Soybean consumption at this level sits between the 4.214 and 4.297 billion bushels used in the 2016-17 and 2017-18 marketing years, respectively. In those two marketing years, U.S. soybean exports totaled 2.17 and 2.13 billion bushels with China accounting for 1.33 and 1.04 billion bushels. A smaller crop in Brazil in 2016 and a production shortfall in Argentina in 2017 helped in achieving those use totals. A similar situation does not seem plausible for 2020. While crush increased around 50 million bushels this marketing year from 2017-18 levels, expansion on 2.105 billion bushels of crush may be limited under an increased export scenario. If China commences buying soybeans at higher levels to meet the trade agreement, soybean exports may not eclipse two billion bushels due to the strong competition out of South America.
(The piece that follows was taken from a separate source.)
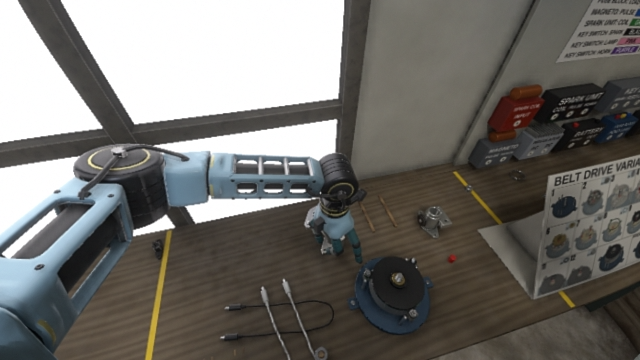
If one assumed soybean crush increased by 15 million bushels next marketing year to 2.12 billion bushels and exports totaled two billion bushels, total consumption when including seed and residual totals 4.25 billion bushels. Under this scenario, ending stocks stay at 425 million bushels. Increased soybean consumption at this level does not seem likely under current demand scenarios. A good 2020 soybean crop exacerbates the carryout issues for the 2020-21 marketing year.
Expectations for the 2020-21 marketing year include increased acreage and a slight increase in ending stocks. The scenario discussed places seasonal-average farm prices for soybeans in a range of $8.65 – $8.80 for the 2020-21 marketing year.